The hall door to the bedchamber opened and the stocky, dim-witted footman who’d been attending him walked in, searching the room for him with a wrinkled brow until finding him holding on to the doorjamb for dear life.
“There you are, m’lord,” the footman—Tolley, was it?—said, breaking into a cheerful smile. “M’lady said I should look in on you. Said you’d be in m’lady’s room.”
“Then why did you enter this room?” Spence asked.
This must have been a puzzling question, because Tolley frowned and took a moment to think on it. “Dunno, m’lord.” He broke out into an affable smile again. “Is there any service I can perform for you, sir?”
Spence’s need for assistance was so obvious, he did not know whether to laugh or to shout at the man. He did neither. “Assist me to the bed, if you please.”

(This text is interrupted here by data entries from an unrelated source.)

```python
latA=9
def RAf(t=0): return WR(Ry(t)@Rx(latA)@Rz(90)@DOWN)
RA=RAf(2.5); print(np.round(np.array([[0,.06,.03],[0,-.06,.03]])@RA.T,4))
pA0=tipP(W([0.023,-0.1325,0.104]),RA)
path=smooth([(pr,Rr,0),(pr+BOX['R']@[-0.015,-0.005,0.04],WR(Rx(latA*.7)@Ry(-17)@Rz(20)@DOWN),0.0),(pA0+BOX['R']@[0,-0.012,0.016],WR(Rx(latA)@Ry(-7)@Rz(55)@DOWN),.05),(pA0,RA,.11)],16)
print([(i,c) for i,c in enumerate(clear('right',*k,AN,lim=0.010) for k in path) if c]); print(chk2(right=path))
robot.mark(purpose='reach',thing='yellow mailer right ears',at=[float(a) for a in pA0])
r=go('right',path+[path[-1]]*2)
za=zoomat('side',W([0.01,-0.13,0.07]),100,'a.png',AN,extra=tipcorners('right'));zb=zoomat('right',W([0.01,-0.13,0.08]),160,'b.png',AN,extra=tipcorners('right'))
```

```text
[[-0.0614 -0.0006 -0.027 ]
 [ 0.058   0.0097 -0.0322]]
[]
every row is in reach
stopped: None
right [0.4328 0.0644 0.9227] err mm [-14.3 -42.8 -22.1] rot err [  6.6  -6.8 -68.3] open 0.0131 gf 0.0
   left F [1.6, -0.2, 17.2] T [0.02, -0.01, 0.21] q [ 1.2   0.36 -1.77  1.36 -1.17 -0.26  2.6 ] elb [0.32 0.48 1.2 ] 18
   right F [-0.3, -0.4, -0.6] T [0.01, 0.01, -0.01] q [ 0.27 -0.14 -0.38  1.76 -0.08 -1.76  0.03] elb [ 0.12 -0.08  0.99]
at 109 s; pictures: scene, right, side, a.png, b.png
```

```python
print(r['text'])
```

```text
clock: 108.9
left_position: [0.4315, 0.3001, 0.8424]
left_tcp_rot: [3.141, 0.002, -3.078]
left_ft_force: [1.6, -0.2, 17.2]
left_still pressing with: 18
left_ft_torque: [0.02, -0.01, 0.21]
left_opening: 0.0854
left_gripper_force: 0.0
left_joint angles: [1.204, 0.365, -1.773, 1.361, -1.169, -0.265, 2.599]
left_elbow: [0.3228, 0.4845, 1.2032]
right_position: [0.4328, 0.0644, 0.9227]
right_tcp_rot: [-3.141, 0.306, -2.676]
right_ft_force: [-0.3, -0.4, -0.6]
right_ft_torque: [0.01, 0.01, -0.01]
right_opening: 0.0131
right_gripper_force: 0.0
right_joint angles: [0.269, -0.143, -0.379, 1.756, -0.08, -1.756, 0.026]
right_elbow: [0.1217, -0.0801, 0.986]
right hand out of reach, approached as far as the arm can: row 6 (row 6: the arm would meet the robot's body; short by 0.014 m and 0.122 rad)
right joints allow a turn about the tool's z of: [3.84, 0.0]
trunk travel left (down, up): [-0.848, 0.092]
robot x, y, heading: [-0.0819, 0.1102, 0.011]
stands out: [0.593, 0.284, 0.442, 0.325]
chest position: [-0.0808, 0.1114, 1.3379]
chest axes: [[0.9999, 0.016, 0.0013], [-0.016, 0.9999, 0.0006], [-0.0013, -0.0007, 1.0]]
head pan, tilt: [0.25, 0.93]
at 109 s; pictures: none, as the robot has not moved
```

“Very good, sir.” The young footman lumbered over to him and nearly lifted him off his feet. They made it to the bed in a few long-legged strides, where Tolley easily hoisted him up.
“Thank you, Tolley.”
The footman stood at the side of the bed. “Lady Kellworth said I was to ask you if you wanted some breakfast, if you were awake, that is, but seeing as you are awake . . .”
Spence had a giant thirst, but no real appetite for food, but perhaps Emma would bring the food as she’d done when he’d been feverish. He rubbed his chin, scratchy with beard.
“Shave me first, I think.” If his wife did indeed enter the room, he wanted to look presentable. Bad enough he felt like a cat’s chewed plaything; he did not have to look the part.
When breakfast came, Blake and Wolfe brought it.
“Here you are, my fine fellow,” Blake said, carrying the tray to the bed. “The finest in gruel and chamomile tea.”
“Chamomile tea?” Spence’s thirst pined for something more stout, like a big tankard of ale.
“The formidable Mrs. Cobbett insisted you must have this.” Blake set the bed tray over Spence’s lap. He grinned. “And how is our favorite corpse today?”